Will add-ons result in more premium collection?
People almost bought motor insurance policy as potatoes. The moment four-five options are available, it becomes a relationship-building interaction rather than just selling a commodity. It will help premium collection in two ways. First, instead of paying a plain vanilla Rs 5,000 for a motor policy, a percentage of customers will be willing to pay more and take more, so the premium collection will be high. Second, the moment a relationship is built, there is an opportunity to cross-sell.

Do in-house third-party administrators (TPAs) help ?
The job of servicing the claim is the responsibility of an insurance company. We have three options. First, you can do everything yourself, including the TPA’s job also, which people call in-house TPA. The second option is to do a part of the job in-house, and partly use a TPA. The third is too outsource everything. We have taken a middle path and appointed two TPAs. We use their presence, their ability to respond to a claim quickly, but do not depend on them to control the claim. Having some of the activities in-house definitely helps. Activities that can be done by a TPA, and which are fairly routine, require a 24X7 call centre or service across the world. But there are certain activities which we need to do, like maintaining a relationship with the insured, doing claim-cost control. If we give away these responsibilities, and they are not done well.
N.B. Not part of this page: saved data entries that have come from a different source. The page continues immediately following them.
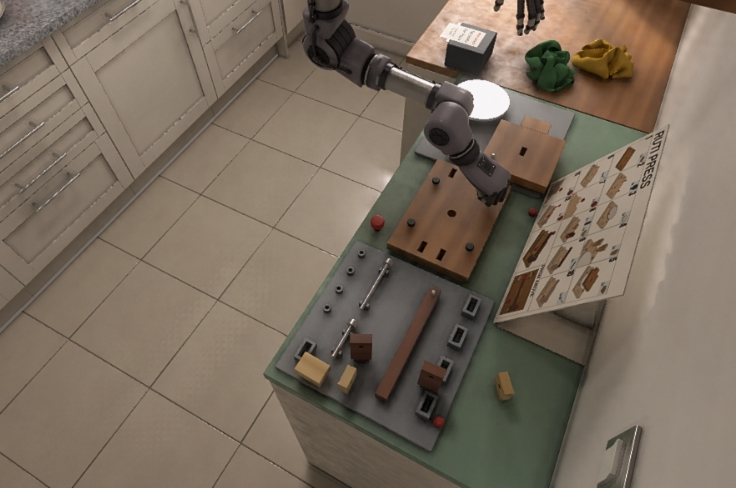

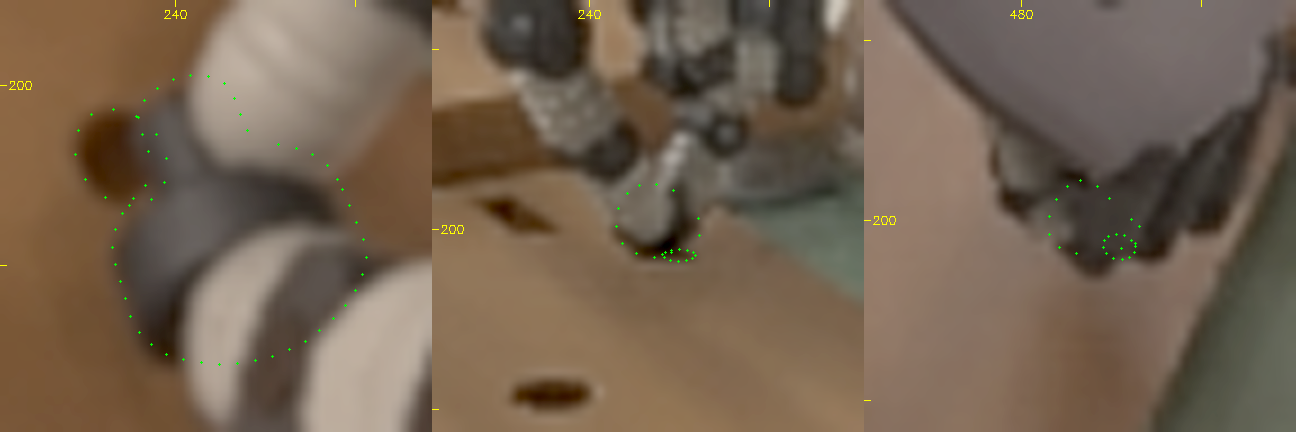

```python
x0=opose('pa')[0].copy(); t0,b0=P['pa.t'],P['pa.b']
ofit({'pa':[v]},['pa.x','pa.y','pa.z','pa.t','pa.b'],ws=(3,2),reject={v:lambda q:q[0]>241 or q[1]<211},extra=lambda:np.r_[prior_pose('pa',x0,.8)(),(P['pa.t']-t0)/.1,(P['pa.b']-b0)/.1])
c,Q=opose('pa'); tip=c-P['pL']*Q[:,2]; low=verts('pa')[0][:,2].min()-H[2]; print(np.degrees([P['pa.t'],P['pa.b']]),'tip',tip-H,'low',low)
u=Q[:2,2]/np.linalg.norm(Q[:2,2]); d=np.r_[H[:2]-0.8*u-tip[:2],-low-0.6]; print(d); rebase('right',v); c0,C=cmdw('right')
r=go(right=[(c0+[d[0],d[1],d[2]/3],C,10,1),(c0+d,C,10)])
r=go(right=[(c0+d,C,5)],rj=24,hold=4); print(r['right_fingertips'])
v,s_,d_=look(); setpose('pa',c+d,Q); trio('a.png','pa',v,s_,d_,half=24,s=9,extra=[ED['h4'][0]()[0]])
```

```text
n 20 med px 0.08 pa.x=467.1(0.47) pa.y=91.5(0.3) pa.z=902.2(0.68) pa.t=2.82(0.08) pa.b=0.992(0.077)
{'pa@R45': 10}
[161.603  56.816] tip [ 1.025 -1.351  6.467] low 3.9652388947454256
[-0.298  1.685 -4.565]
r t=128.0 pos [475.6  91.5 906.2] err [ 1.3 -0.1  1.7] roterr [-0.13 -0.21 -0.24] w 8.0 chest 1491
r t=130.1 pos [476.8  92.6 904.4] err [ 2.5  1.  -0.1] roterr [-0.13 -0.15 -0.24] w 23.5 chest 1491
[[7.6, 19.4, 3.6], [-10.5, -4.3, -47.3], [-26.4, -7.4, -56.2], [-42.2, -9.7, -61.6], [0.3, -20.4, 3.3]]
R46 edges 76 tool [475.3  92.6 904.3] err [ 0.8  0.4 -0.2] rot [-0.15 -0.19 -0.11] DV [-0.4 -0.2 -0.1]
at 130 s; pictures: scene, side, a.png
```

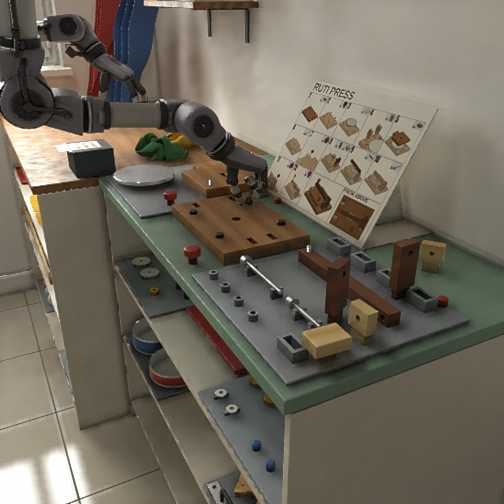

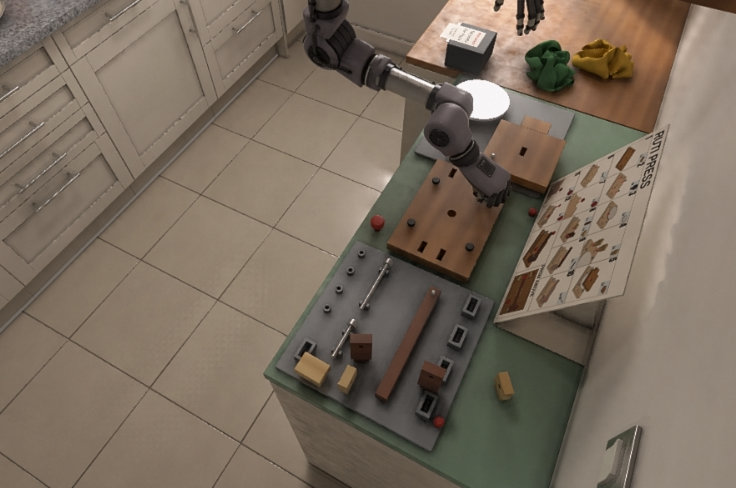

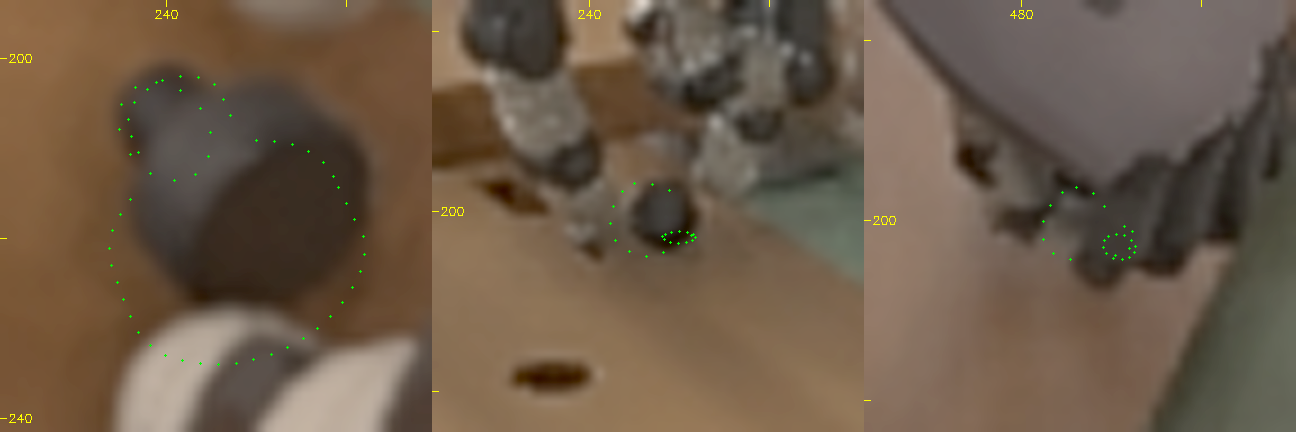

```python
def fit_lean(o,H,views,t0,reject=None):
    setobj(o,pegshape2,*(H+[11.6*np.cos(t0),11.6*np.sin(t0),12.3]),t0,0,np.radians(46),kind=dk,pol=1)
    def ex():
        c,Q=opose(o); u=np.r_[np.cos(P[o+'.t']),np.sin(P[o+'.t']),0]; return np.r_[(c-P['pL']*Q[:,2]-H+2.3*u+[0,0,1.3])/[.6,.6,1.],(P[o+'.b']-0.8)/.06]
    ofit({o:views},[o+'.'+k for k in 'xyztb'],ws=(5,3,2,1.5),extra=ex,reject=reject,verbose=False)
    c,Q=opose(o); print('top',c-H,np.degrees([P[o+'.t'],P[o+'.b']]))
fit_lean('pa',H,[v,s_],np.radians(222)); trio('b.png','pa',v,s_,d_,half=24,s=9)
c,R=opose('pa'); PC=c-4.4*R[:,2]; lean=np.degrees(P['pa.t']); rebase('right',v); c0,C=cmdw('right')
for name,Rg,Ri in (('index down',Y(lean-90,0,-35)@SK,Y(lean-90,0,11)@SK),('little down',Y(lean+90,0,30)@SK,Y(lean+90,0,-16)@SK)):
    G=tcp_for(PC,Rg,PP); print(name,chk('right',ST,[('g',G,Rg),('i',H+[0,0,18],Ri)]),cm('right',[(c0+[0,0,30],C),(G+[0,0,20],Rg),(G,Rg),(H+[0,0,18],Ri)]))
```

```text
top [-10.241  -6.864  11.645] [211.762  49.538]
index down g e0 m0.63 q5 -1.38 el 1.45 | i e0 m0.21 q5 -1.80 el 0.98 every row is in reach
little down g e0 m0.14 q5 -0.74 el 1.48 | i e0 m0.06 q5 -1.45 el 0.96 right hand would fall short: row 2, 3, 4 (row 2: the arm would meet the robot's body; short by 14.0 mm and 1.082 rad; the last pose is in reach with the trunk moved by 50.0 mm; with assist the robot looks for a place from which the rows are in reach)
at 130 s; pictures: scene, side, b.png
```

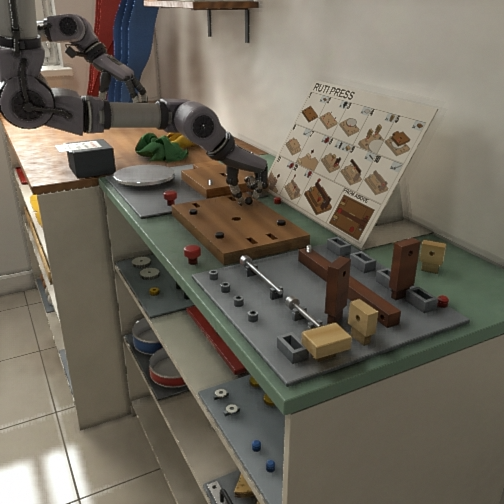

Do you see tough competition from SBI’s general insurance company that will soon enter the market?
They (SBI) are a giant, and they have proved themselves in the life insurance industry. In general insurance industry also, they have the potential to be a big force. The market is growing and everybody is going to have a piece of the pie. Our target segment is largely retail. In the next three-five years, 70-80 per cent of our business will come from retail, which includes motor, health, travel, personal accident – something which an individual requires. We believe that the segment will keep growing because the asset build-up among individuals is high with more people owning cars and houses. The industrial segment, on the other hand, is extremely competitive and, due to detariffing, prices have shrunk.

How much capital do you require at the moment?
We have infused Rs 190 crore so far. As per our business plans, we will require Rs 645 crore in the first five years. It will depend on how much business we write. We need money for two things – funding our expenses on new branches, and to maintain solvency margins. Currently, we have enough capital to fund our business.